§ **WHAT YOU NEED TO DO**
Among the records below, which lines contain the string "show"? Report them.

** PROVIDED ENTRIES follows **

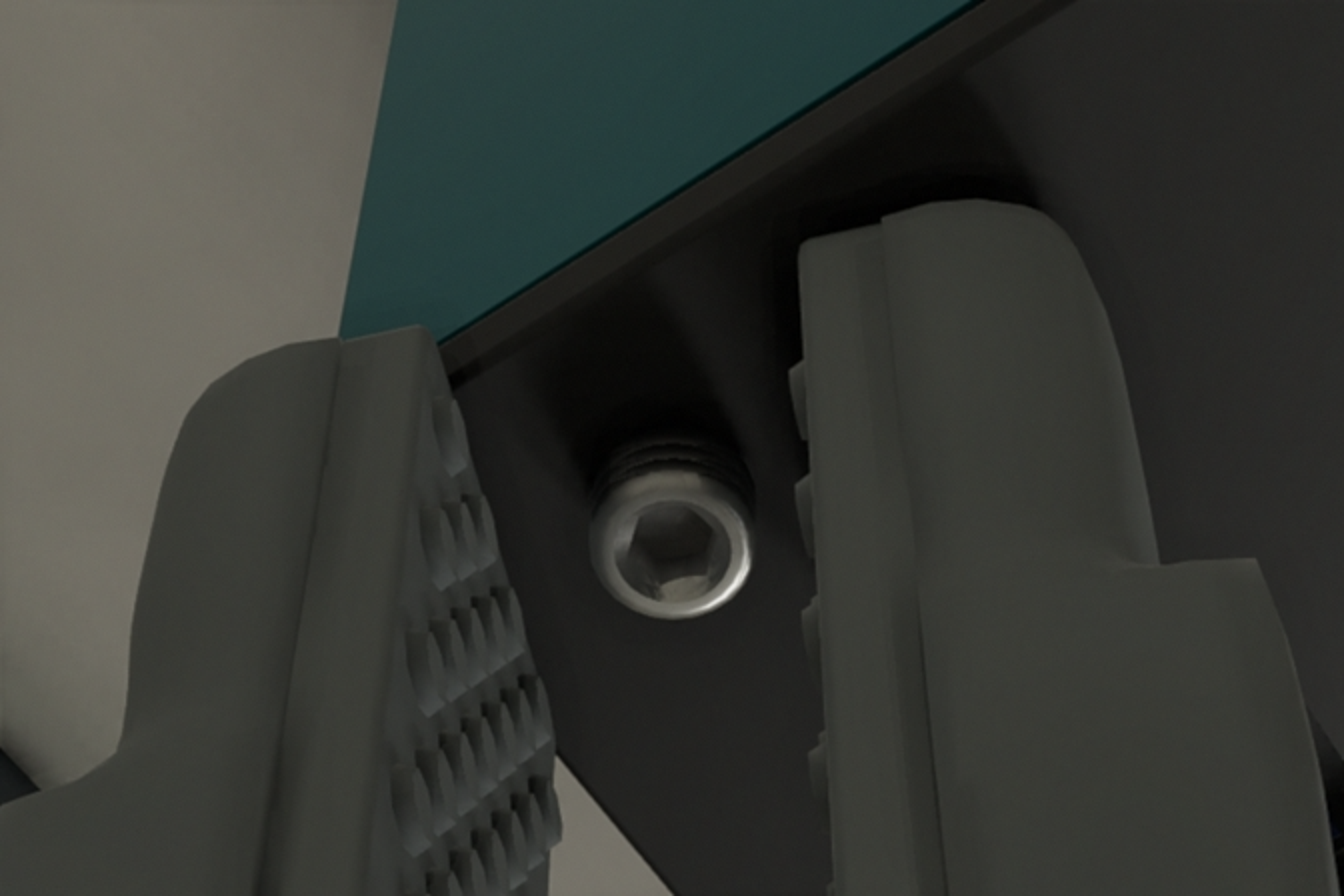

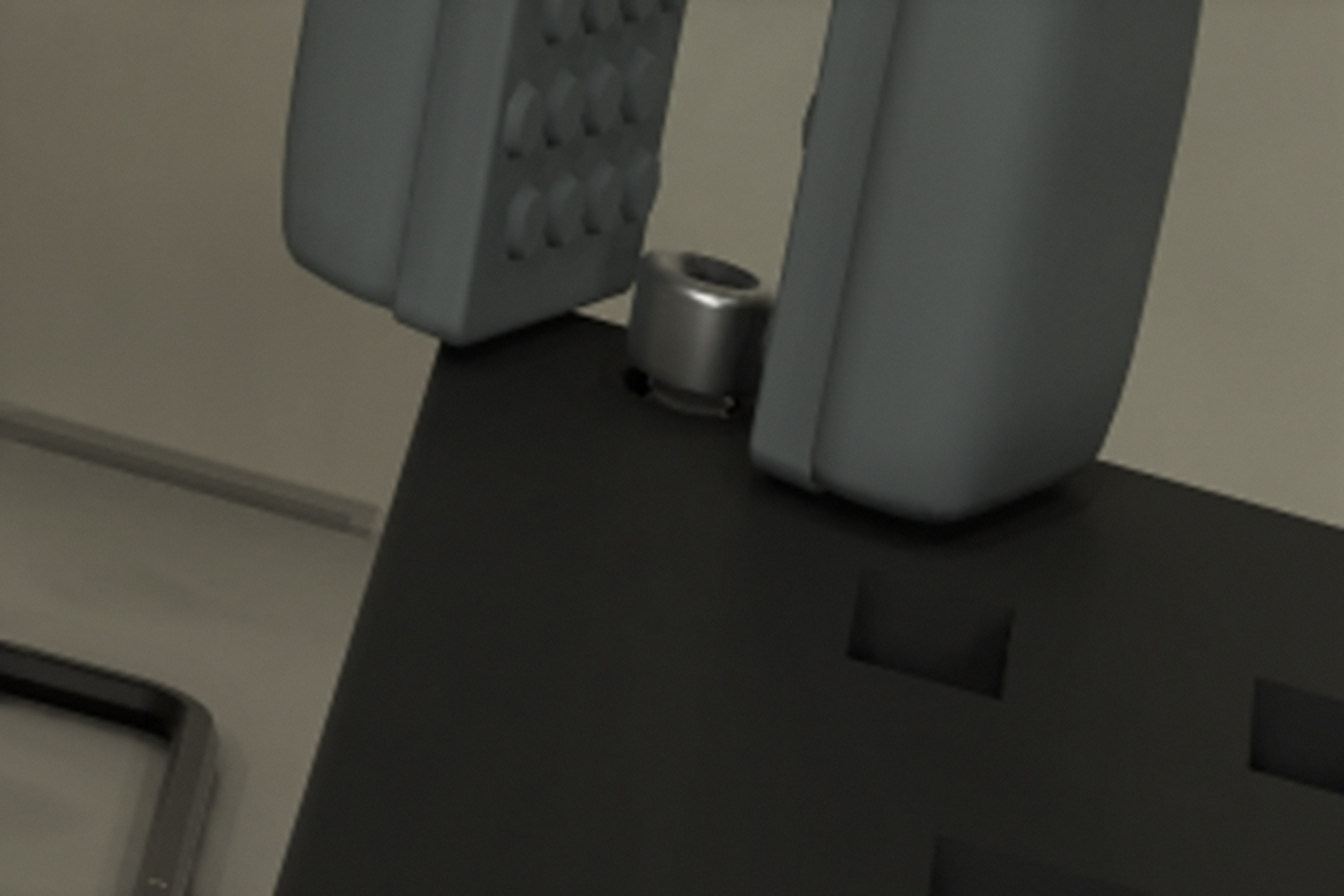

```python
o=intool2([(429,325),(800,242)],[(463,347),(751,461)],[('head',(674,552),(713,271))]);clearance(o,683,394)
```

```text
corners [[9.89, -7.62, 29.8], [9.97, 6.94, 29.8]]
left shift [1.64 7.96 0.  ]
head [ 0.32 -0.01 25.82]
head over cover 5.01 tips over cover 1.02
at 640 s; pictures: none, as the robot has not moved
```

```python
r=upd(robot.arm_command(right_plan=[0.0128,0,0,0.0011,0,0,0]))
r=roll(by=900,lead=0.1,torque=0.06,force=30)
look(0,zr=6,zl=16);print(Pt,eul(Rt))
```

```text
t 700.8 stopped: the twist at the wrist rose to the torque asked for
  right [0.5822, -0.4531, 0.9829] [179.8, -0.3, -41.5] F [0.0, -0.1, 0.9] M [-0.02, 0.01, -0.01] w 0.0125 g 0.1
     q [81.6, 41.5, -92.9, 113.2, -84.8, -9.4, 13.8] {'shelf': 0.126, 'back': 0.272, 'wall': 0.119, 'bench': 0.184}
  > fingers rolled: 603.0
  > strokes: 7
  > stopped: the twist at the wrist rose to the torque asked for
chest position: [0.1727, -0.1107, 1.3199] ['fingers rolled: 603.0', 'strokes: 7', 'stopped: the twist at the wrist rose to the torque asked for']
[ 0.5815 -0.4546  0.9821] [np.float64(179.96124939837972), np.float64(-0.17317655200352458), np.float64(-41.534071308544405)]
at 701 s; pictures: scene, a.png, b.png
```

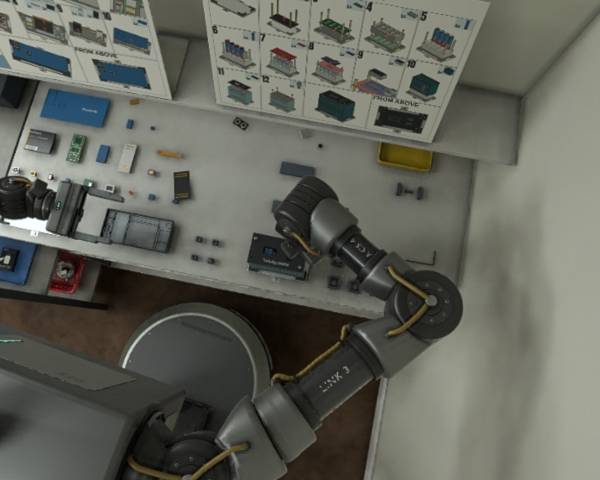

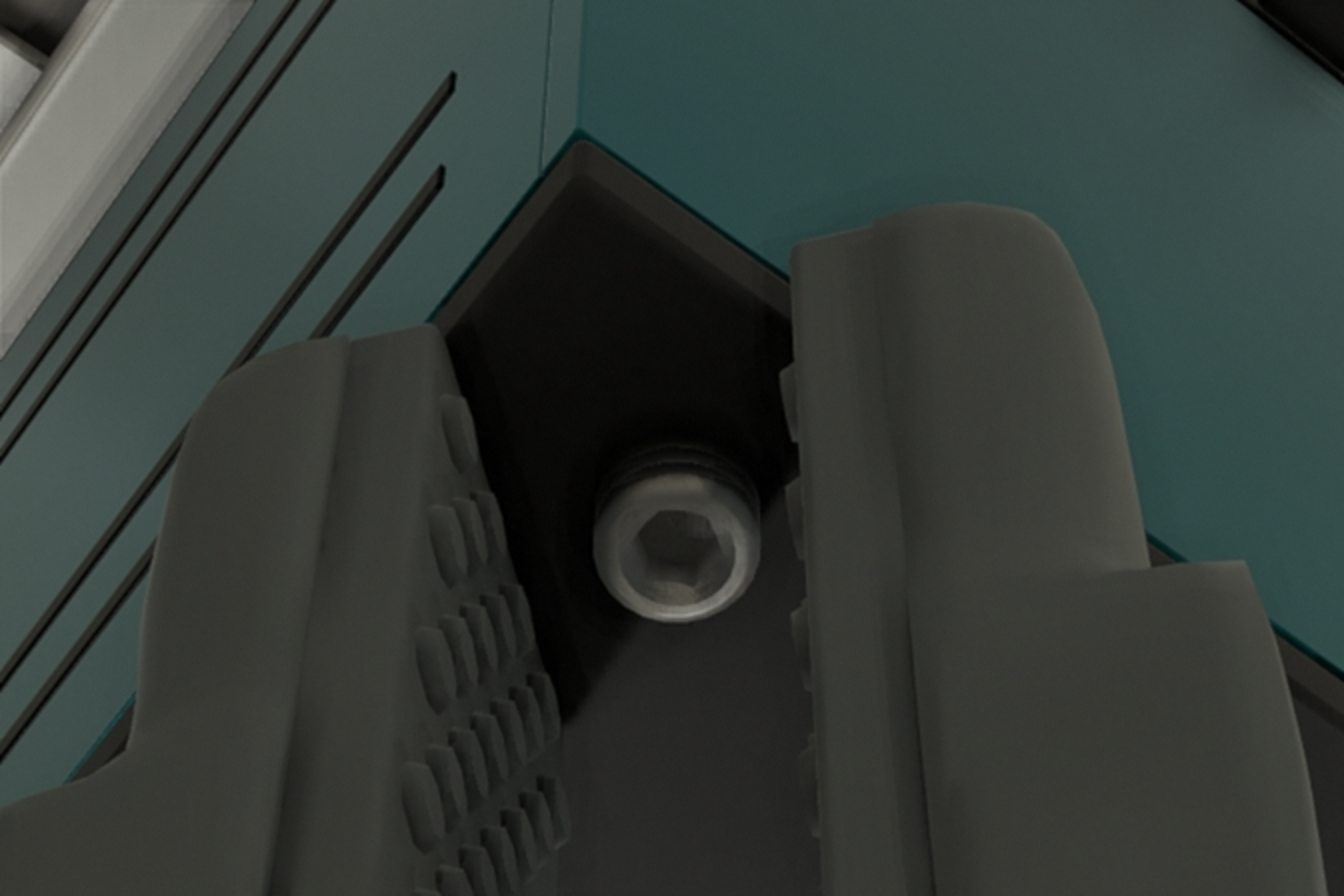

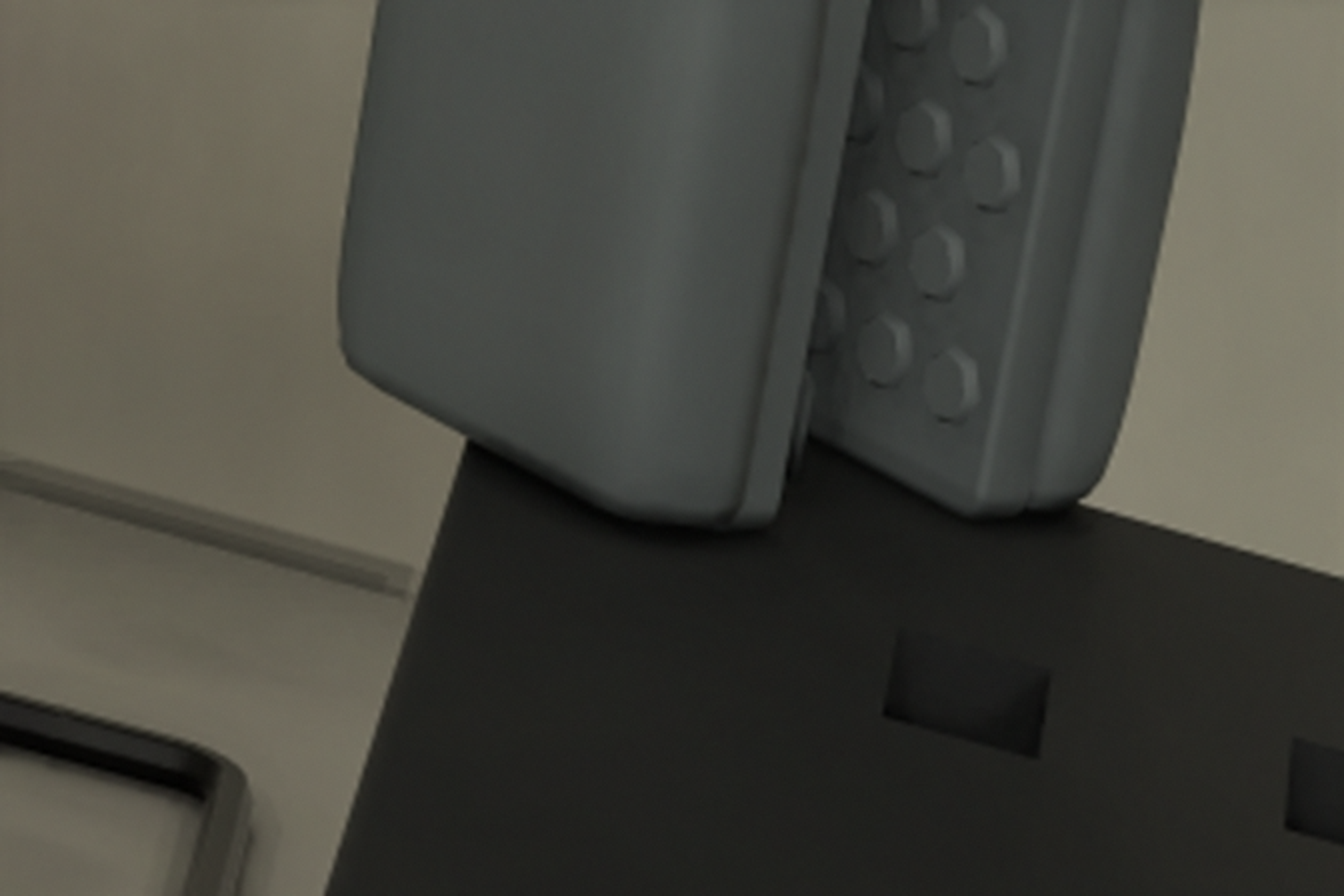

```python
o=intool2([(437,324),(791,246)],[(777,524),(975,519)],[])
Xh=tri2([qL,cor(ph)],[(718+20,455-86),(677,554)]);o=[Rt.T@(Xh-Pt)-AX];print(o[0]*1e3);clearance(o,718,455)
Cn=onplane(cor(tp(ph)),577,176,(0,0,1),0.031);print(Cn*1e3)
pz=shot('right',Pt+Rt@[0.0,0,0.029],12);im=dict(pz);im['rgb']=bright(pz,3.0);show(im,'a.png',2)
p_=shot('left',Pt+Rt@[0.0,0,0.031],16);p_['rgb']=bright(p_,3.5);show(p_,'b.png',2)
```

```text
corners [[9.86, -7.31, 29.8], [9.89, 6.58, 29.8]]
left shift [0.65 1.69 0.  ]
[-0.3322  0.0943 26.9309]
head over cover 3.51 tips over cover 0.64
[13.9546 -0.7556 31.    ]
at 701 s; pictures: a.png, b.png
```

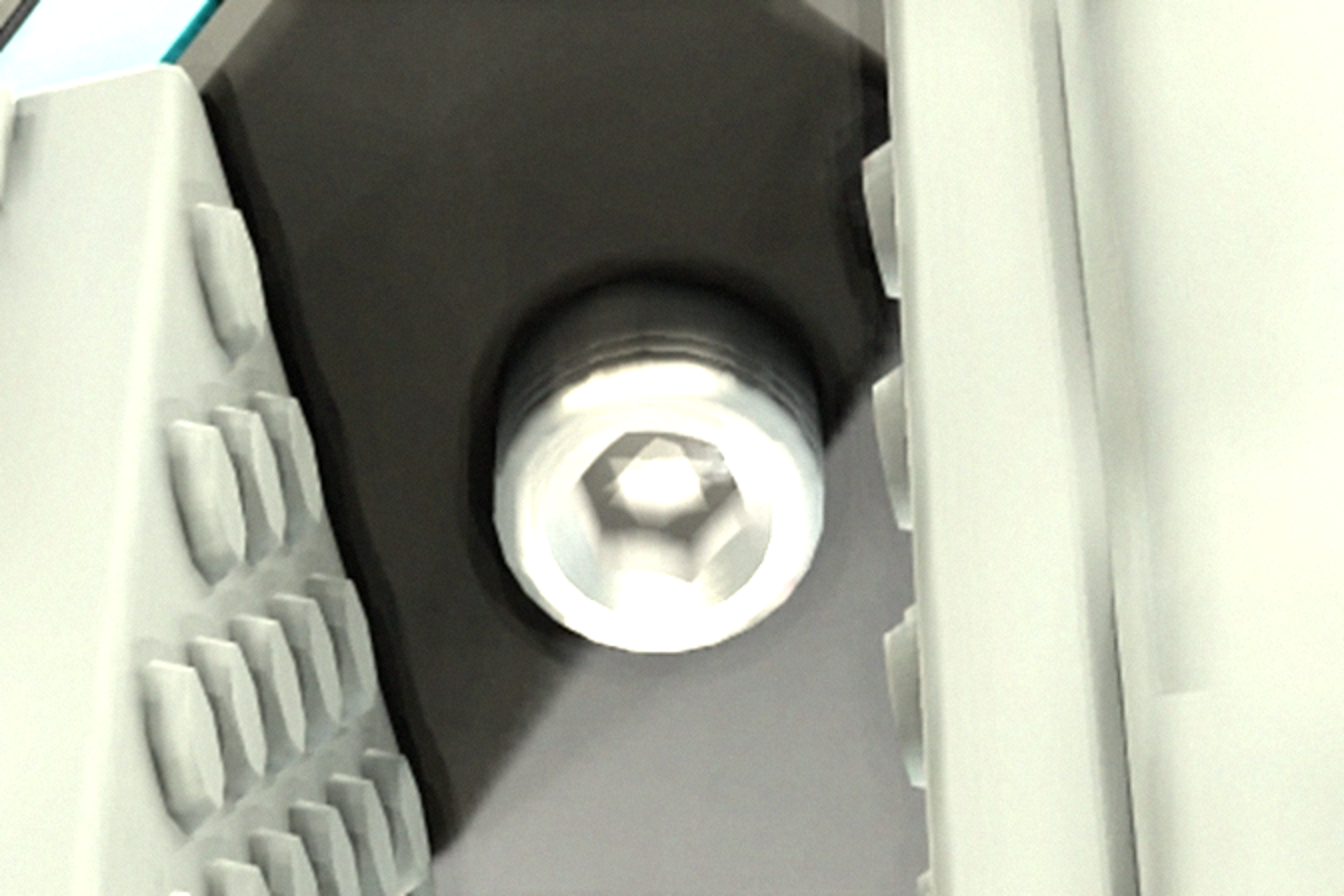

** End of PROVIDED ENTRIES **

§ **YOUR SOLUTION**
pz=shot('right',Pt+Rt@[0.0,0,0.029],12);im=dict(pz);im['rgb']=bright(pz,3.0);show(im,'a.png',2)
p_=shot('left',Pt+Rt@[0.0,0,0.031],16);p_['rgb']=bright(p_,3.5);show(p_,'b.png',2)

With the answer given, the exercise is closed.